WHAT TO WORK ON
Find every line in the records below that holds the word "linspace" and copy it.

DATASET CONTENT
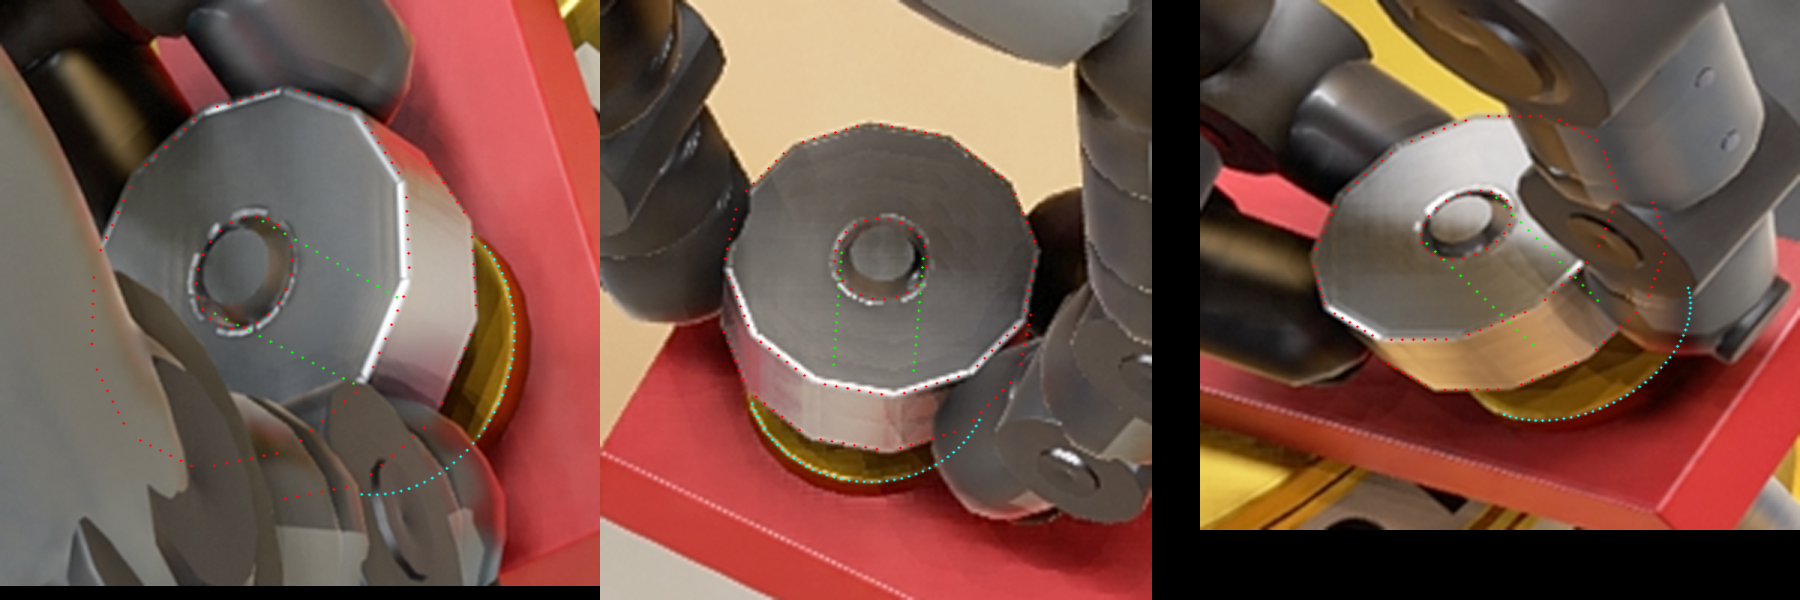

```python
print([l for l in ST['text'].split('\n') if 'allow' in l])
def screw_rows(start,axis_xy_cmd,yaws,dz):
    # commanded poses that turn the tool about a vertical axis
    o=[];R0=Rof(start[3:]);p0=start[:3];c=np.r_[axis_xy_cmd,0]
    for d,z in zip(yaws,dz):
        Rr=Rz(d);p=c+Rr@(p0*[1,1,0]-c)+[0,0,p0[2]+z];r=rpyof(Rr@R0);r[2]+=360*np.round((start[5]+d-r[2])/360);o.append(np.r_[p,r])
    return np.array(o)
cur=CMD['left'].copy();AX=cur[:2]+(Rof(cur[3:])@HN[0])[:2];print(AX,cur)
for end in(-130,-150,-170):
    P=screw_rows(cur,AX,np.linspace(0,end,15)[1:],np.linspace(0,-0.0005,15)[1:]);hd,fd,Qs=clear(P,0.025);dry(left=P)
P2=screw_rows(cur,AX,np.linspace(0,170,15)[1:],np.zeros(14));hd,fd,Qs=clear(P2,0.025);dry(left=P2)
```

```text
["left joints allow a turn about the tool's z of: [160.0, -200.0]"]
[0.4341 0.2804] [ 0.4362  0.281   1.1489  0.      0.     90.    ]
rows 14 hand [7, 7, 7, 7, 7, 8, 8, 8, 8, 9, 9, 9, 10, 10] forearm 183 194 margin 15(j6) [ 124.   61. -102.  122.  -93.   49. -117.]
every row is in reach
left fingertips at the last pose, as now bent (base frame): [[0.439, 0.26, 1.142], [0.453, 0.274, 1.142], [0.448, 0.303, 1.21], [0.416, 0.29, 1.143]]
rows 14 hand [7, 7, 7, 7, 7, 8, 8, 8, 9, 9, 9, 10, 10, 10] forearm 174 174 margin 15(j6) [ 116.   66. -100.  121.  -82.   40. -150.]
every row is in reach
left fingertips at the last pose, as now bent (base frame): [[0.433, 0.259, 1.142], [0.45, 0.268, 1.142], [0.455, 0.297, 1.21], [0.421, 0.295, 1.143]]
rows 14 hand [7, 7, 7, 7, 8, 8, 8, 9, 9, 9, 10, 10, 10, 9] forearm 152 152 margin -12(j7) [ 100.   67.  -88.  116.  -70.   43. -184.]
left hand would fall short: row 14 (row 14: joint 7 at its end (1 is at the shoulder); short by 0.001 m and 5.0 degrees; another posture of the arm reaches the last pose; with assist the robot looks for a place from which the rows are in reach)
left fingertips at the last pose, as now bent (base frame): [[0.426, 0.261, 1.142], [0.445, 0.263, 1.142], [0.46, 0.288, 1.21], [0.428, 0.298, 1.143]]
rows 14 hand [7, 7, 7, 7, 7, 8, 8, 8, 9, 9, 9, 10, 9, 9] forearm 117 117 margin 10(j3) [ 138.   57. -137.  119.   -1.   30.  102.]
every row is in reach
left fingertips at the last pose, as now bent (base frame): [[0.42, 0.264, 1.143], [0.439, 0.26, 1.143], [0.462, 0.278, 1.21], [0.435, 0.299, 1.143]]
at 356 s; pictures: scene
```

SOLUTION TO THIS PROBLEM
    P=screw_rows(cur,AX,np.linspace(0,end,15)[1:],np.linspace(0,-0.0005,15)[1:]);hd,fd,Qs=clear(P,0.025);dry(left=P)
P2=screw_rows(cur,AX,np.linspace(0,170,15)[1:],np.zeros(14));hd,fd,Qs=clear(P2,0.025);dry(left=P2)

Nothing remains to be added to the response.